'India's stories a necessity for our children' (IANS Interview)

New Delhi, Oct 3 (IANS) India's stories are a necessity for our children to have affirming images of themselves, and to build a strong sense of identity, says Kavita Gupta Sabharwal, co-founder and curator of the Neev Literature Festival (NLF) that has just concluded its sixth edition, the first in-person after being held virtually for the past two years due to the coronavirus pandemic.

"The Neev Literature Festival was started in 2017 to fill the gap of a platform in India that takes children's literature and their reading seriously. And then we launched Neev Book award in 2018 to celebrate children's books from and about Indian lives, that are literary mirrors to Indian culture and identity," Sabharwal told IANS in an interview.

"India's success in literature for adults is well established globally and is now emerging in children's books, moving beyond the folk tales and mythology segments as well. Our children's writers experiment with diverse genres, but access to these books is a challenge given the small market for reading beyond academics. As a result, writing careers remain challenging too."

"But India's stories are a necessity for our children to have affirming images of themselves, and to build a strong sense of identity. Finally, there is the challenge of reading skills in our school system, with the over obsession with writing and assessments.
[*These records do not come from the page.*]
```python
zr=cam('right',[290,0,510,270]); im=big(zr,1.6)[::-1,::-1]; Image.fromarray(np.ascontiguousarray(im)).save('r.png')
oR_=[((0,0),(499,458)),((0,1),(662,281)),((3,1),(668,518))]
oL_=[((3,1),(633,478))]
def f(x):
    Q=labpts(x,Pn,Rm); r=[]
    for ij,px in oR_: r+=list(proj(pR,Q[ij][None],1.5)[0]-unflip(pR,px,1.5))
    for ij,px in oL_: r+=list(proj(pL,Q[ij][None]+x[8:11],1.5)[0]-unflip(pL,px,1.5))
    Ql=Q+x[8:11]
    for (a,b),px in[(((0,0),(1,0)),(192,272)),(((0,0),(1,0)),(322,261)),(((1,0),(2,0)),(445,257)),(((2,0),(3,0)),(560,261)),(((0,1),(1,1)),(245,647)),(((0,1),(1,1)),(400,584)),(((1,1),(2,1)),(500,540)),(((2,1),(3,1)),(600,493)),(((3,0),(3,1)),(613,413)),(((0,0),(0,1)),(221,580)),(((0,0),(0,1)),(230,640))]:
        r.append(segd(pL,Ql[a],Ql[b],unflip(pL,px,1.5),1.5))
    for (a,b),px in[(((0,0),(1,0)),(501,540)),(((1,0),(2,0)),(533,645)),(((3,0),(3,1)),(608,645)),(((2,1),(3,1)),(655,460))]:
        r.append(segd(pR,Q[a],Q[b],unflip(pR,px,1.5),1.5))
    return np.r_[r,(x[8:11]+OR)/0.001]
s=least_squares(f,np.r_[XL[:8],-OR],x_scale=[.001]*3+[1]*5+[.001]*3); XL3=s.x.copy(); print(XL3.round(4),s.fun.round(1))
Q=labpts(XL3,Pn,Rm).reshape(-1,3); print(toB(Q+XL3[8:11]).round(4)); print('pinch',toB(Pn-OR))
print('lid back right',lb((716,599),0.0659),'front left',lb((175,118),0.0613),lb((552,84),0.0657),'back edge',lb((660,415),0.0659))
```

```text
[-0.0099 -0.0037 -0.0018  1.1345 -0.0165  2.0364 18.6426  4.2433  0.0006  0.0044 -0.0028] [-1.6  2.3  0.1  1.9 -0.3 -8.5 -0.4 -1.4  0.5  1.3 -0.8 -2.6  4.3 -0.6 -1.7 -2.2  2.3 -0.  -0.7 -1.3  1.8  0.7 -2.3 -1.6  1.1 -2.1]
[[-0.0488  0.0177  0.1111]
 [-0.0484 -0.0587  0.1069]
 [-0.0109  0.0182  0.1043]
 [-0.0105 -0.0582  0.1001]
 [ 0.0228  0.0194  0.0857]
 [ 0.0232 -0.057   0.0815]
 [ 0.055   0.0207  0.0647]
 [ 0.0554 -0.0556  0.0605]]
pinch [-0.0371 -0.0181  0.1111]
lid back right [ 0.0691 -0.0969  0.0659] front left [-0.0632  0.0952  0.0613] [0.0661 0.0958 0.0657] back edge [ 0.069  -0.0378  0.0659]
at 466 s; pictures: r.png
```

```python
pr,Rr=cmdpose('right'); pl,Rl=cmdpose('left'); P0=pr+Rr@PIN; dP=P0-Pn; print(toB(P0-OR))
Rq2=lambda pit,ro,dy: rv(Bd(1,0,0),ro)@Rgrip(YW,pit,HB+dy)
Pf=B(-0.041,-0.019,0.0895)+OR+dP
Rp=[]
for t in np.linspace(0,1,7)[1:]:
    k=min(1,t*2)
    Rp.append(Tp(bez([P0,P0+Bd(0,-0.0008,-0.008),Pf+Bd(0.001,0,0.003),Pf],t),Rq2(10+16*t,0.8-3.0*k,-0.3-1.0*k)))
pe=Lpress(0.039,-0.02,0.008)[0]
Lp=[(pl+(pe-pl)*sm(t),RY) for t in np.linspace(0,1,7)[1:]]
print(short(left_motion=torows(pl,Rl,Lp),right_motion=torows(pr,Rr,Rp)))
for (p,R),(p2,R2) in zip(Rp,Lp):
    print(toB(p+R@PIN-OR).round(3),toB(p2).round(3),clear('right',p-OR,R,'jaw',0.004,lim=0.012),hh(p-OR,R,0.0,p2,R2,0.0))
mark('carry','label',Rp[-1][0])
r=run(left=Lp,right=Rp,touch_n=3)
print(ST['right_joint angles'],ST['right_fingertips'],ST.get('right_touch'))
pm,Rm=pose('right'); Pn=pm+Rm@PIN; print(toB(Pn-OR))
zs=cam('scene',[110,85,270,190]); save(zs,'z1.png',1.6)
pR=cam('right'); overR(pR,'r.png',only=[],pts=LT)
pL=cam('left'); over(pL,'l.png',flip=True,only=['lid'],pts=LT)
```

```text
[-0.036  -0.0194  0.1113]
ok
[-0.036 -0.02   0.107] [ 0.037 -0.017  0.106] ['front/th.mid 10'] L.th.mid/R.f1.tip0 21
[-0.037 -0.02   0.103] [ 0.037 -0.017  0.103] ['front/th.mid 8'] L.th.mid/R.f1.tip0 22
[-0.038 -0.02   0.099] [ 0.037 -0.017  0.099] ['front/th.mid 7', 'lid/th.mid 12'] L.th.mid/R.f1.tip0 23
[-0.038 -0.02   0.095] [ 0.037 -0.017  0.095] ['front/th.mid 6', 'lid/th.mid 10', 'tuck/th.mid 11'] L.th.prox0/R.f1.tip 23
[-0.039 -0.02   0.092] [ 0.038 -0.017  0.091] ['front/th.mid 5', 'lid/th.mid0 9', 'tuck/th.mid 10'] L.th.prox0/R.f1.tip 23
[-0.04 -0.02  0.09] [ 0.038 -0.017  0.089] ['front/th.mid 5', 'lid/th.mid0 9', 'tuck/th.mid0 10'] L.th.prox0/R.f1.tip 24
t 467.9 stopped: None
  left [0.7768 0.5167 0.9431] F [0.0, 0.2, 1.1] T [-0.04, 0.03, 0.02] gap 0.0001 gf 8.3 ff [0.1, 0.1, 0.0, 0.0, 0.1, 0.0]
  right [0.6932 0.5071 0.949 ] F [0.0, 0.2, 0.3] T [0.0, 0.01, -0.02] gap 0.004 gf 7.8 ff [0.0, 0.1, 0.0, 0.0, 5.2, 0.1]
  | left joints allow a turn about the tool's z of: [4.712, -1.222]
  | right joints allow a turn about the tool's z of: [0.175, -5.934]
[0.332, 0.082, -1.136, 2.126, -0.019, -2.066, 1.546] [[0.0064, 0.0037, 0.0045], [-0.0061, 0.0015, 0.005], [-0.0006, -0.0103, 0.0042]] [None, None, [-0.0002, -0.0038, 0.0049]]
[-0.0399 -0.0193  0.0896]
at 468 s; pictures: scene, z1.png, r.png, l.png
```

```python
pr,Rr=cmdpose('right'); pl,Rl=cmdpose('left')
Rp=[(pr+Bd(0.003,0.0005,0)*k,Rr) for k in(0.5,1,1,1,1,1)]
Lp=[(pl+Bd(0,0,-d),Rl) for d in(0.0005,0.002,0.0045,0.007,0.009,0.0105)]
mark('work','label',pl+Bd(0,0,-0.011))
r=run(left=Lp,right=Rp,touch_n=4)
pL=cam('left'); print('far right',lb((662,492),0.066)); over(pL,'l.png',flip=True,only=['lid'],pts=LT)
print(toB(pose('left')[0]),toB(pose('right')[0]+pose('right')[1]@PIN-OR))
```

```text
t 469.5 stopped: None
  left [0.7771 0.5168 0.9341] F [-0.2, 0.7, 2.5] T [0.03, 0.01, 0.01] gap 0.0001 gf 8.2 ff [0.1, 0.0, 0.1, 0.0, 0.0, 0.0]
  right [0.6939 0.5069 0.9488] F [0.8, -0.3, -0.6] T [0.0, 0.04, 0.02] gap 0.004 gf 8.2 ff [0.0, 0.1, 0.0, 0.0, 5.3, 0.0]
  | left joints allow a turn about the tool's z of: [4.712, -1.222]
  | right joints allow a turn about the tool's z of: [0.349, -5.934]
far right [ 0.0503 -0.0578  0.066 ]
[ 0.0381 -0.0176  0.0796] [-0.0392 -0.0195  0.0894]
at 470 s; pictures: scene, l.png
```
Good readers finally make good writers," Sabharwal explained.

Noting that success in PISA (Program for International Student Assessment) scores, "something that has eluded us", also correlates with reading wide and deep, and beyond academics, she said NLF had also launched a cross-country summer reading challenge to encourage children to read more and open their world through books.

In this way, NLF "upholds and celebrates the dual cause of Indian children's writing, bringing it centre stage and of reading as the fount of lifelong learning, creativity and imagination", Sabharwal elaborated.

Additionally, the Neev Book Award, now in its fifth edition, "recognises the power of Indian stories for building identity. With changing family structures and constant digital invasion, children's books are now the literary mirrors, and windows to the whole world of possibility".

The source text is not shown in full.